Content warning: This story contains descriptions of violence and references to sexual assault.

Even with duct tape wrapped tightly around their faces, Jonte Gilmore and the woman he was seeing managed to whisper their ideas for escaping the basement bedroom of the West Baltimore apartment where they were being held captive.

The attacker who Gilmore says bound them and sexually assaulted the woman moments earlier had left the room, giving them their first opportunity to talk. The woman recognized their attacker as a maintenance man she saw cutting the grass, a detail Gilmore urged her to keep quiet.

“Are we going to die?” she asked Gilmore. The 26-year-old told her not to think like that and asked her to feel around for one of their cellphones in hopes of triggering the SOS function. She remembered a pair of scissors tucked in a drawer near her bed.

The Baltimore Banner thanks its sponsors.
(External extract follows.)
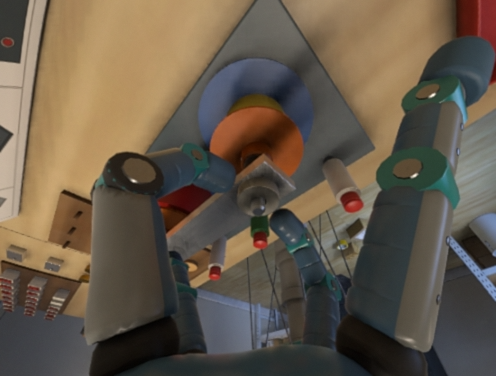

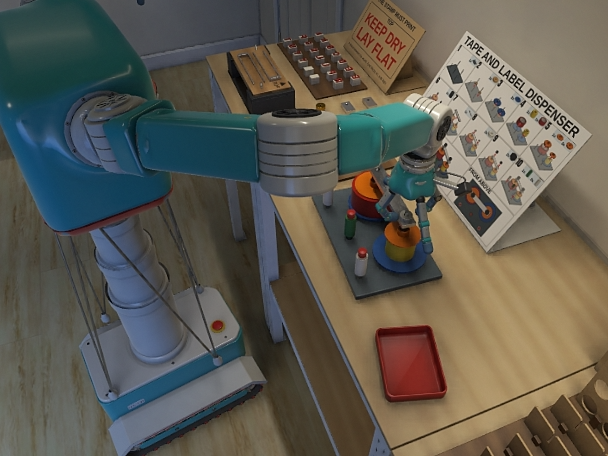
Become one.

Their assailant returned just as the woman was cutting Gilmore loose from his binds.

“Didn’t I tell you I don’t have nothing to lose?” the man said, pressing a gun against Gilmore once again.

Federal and local authorities have since apprehended Jason Dean Billingsley, the registered sex offender they say is responsible for the Sept. 19 rape and arson that hospitalized Gilmore and the woman — as well as the recent killing of Baltimore tech entrepreneur Pava LaPere in the Mount Vernon neighborhood. Billingsley, 32, was taken into custody around 11 p.m. Wednesday evening at a train station in Bowie, ending a dayslong manhunt that has deeply unsettled the Baltimore-area community and gotten national attention.
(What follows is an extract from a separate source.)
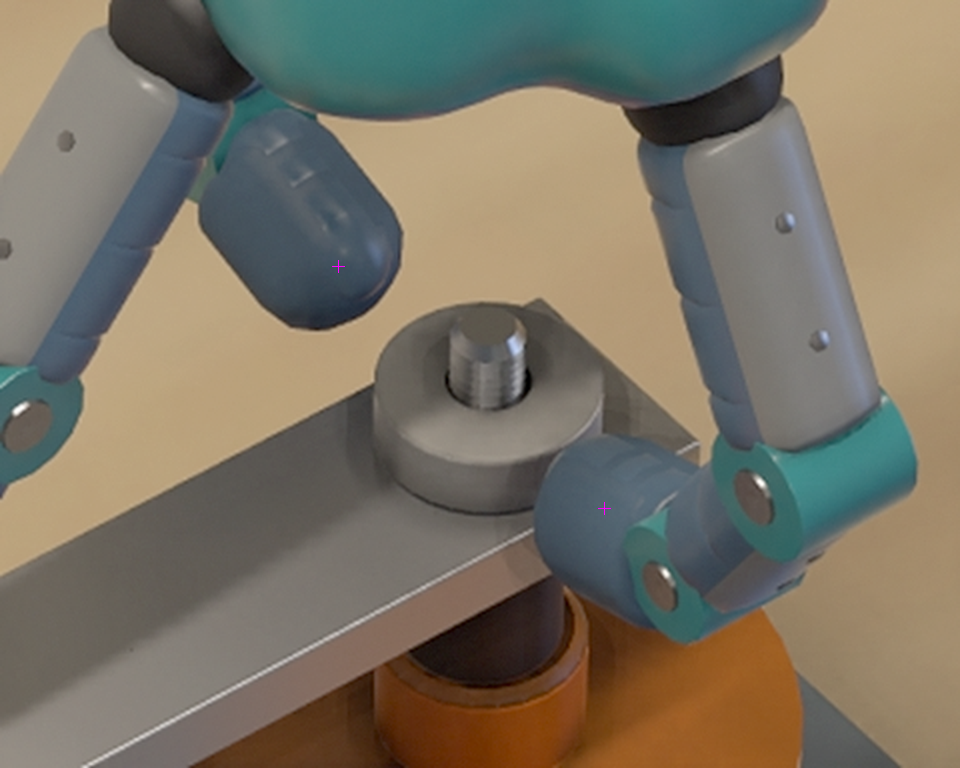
At the heart of the case is a dispute that weighs the public’s right to know when a violent crime has taken place against investigative efforts to bring the suspect into custody. Baltimore Police have defended their decision to withhold information about the Edmondson Avenue attack until after they say the suspect was implicated in another crime.

Police initially reported the Sept. 19 incident as an “arson investigation” in which two victims were found suffering from “multiple injuries.”

The Baltimore Banner thanks its sponsors. Become one.

There was no mention of a rape or assault, and a spokesperson declined to confirm a reporter’s questions at the time about whether the victims had been bound.

On Thursday, acting Police Commissioner Richard Worley confirmed Billingsley worked at the Edmondson Avenue building and did not break in.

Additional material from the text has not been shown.